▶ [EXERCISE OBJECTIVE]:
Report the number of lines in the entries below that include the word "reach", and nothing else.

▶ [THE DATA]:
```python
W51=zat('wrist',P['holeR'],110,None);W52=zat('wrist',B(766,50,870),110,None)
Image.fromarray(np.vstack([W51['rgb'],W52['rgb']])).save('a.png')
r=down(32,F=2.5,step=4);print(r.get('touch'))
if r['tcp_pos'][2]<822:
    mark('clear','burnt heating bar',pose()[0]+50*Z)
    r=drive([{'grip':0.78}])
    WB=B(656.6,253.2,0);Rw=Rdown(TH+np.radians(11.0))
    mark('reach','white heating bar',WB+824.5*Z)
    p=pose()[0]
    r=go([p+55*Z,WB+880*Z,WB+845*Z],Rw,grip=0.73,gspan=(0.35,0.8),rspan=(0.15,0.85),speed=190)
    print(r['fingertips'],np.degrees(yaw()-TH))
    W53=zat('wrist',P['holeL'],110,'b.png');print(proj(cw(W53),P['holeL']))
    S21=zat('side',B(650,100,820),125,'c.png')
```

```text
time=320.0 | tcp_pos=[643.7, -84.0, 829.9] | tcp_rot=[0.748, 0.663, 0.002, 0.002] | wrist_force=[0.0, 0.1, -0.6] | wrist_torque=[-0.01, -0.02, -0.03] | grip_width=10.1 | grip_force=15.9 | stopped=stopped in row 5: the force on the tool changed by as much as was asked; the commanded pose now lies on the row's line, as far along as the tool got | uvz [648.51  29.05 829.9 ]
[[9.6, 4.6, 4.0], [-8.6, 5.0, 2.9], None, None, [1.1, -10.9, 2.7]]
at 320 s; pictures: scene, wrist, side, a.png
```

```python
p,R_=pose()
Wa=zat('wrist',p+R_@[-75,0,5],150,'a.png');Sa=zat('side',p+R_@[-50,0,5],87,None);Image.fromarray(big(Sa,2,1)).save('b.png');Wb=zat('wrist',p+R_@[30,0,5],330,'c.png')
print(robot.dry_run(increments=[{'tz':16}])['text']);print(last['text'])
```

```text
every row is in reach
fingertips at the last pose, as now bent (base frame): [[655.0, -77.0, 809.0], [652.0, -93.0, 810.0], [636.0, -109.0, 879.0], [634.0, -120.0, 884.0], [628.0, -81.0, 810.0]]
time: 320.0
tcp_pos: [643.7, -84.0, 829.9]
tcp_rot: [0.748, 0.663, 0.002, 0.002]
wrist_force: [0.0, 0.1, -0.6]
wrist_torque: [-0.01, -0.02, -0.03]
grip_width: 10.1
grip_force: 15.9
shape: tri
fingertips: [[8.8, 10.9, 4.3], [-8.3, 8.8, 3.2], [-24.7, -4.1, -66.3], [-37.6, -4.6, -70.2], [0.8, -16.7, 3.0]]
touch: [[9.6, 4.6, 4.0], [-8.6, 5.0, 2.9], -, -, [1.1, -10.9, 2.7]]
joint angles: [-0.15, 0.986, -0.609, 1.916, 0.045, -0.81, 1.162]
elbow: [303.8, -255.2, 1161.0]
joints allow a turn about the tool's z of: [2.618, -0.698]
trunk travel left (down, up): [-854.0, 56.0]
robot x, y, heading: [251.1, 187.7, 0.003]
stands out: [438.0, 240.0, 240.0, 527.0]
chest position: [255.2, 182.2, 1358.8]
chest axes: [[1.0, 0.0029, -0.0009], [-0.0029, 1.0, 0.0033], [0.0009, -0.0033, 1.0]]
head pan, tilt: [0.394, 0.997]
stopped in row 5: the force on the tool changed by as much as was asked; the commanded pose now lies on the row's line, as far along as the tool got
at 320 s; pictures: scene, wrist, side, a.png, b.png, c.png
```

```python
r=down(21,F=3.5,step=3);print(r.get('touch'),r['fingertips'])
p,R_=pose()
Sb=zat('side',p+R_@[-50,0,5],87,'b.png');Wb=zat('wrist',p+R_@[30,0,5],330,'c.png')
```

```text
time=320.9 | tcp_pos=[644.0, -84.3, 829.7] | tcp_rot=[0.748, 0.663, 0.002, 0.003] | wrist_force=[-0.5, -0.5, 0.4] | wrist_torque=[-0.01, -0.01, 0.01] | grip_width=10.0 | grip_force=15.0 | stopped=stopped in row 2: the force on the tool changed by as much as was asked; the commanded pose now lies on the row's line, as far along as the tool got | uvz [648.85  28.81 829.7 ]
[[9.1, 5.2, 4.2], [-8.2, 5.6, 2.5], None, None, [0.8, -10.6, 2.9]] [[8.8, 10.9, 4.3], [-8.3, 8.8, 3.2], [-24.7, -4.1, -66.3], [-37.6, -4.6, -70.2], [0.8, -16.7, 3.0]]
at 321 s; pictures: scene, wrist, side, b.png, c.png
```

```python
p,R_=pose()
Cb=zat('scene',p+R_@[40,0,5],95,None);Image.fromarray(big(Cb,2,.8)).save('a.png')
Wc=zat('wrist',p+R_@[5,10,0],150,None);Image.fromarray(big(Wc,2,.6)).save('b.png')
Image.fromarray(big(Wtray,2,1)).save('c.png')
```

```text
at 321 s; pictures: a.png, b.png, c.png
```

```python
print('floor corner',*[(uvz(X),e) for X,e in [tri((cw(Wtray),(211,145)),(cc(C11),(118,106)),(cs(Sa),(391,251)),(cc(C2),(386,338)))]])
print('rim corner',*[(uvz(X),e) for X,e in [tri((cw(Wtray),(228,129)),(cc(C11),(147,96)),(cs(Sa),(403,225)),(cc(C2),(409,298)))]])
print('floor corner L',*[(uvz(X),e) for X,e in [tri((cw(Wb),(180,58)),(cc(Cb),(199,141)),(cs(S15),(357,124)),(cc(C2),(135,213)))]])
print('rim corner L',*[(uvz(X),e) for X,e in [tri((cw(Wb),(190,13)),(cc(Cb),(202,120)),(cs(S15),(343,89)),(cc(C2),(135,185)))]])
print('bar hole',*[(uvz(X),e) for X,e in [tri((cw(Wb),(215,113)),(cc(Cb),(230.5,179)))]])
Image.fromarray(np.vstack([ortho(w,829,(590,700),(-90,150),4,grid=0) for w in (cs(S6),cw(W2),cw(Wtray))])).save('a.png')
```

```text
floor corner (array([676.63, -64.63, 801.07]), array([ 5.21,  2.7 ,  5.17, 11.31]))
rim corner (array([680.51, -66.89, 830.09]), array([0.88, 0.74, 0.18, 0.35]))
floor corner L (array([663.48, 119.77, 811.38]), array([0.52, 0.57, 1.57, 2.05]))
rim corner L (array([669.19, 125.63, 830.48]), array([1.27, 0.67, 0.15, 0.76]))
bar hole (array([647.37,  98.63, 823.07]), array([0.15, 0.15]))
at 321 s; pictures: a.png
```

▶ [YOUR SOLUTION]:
2